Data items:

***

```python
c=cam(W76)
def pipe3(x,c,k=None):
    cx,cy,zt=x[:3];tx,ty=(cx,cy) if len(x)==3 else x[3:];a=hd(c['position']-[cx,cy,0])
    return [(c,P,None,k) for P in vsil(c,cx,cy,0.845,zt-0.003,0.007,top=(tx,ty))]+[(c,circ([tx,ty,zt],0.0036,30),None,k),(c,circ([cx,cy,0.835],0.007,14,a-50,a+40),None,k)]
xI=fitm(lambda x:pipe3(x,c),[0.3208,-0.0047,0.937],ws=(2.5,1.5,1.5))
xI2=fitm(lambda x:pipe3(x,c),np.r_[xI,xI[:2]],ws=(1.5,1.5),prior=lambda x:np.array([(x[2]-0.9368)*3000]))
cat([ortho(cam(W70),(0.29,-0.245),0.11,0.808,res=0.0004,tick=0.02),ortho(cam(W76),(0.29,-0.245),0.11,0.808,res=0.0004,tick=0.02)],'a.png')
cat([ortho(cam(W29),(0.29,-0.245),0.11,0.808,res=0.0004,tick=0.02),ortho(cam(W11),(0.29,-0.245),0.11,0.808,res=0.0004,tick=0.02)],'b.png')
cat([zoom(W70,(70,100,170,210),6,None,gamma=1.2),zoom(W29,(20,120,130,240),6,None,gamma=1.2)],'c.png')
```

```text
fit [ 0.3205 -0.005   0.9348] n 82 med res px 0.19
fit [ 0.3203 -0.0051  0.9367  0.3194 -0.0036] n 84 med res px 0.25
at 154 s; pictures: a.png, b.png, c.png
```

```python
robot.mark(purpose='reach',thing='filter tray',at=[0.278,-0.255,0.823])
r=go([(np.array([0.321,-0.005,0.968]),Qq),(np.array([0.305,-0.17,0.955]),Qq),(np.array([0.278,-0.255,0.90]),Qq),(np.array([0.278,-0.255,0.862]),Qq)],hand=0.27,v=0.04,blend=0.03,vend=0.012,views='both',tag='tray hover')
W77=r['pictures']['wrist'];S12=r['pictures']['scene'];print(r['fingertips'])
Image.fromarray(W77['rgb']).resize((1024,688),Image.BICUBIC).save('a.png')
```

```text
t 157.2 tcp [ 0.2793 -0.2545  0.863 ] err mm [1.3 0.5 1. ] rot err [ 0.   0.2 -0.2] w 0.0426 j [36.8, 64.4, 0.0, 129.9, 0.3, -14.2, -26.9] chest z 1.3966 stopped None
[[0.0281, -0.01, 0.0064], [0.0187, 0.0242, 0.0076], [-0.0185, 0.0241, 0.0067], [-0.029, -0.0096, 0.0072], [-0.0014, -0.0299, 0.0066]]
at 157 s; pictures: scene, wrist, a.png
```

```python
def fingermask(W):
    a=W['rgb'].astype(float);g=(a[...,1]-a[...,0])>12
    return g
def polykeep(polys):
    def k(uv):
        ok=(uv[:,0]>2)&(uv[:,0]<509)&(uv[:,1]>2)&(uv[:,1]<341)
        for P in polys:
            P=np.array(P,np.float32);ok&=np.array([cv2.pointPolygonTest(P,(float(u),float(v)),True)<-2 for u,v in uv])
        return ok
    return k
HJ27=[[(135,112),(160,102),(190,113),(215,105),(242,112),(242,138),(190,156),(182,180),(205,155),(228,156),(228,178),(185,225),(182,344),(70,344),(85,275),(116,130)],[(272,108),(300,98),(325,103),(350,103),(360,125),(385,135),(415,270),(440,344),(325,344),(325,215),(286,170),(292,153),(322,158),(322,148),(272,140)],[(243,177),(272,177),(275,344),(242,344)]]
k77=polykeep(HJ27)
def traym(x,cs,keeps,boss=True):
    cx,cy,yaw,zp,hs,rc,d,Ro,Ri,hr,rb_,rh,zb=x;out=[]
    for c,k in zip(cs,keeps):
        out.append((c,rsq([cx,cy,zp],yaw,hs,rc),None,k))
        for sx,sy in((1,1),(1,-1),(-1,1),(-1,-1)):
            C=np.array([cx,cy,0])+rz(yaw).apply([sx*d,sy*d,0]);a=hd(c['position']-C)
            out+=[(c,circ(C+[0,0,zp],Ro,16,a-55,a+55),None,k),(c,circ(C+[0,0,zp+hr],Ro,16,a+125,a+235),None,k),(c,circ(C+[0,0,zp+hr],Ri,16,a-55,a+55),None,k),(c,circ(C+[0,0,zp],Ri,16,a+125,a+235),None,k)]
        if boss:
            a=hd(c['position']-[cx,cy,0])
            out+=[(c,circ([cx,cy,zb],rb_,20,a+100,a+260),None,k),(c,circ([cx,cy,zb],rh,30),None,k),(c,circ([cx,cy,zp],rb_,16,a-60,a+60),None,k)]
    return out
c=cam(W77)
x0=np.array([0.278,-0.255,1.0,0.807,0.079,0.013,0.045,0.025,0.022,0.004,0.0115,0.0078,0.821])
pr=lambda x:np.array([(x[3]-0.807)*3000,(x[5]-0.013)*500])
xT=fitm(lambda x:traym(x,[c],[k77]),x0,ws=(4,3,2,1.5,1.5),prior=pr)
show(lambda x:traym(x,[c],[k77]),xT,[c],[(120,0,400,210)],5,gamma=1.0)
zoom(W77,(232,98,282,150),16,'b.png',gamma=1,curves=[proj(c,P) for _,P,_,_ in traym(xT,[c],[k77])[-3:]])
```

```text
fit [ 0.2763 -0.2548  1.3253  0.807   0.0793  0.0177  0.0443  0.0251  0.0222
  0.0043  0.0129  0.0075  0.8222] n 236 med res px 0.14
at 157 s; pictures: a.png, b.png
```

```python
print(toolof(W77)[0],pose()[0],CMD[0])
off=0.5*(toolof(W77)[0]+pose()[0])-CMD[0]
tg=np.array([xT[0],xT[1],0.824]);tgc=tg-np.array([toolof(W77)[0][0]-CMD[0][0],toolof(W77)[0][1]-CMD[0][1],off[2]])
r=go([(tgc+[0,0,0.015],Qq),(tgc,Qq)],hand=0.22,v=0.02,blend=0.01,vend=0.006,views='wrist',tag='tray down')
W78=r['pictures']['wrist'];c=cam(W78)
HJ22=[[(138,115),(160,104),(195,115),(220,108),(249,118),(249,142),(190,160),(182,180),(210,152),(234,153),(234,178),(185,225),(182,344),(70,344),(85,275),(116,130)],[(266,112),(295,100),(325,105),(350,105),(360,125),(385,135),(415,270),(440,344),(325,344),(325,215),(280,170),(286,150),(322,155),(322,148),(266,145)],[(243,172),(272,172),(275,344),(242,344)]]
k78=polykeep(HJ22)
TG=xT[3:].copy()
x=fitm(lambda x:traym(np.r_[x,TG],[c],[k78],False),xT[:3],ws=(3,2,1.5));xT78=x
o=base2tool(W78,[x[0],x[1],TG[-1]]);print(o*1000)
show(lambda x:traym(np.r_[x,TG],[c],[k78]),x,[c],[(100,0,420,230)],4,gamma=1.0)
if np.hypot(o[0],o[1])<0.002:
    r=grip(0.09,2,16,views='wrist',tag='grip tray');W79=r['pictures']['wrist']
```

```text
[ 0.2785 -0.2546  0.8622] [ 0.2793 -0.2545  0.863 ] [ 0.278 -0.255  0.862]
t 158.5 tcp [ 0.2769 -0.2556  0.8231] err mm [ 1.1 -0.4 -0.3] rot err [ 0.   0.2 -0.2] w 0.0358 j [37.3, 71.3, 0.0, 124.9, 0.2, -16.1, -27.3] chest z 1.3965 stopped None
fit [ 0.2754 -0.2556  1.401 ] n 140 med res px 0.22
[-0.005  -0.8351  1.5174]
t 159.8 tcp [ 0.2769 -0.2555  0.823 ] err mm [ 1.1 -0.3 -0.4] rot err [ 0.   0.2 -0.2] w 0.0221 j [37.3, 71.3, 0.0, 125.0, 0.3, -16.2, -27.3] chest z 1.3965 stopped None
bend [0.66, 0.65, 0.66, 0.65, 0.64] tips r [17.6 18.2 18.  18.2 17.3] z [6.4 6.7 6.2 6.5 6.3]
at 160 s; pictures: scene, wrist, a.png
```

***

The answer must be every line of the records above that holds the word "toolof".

print(toolof(W77)[0],pose()[0],CMD[0])
off=0.5*(toolof(W77)[0]+pose()[0])-CMD[0]
tg=np.array([xT[0],xT[1],0.824]);tgc=tg-np.array([toolof(W77)[0][0]-CMD[0][0],toolof(W77)[0][1]-CMD[0][1],off[2]])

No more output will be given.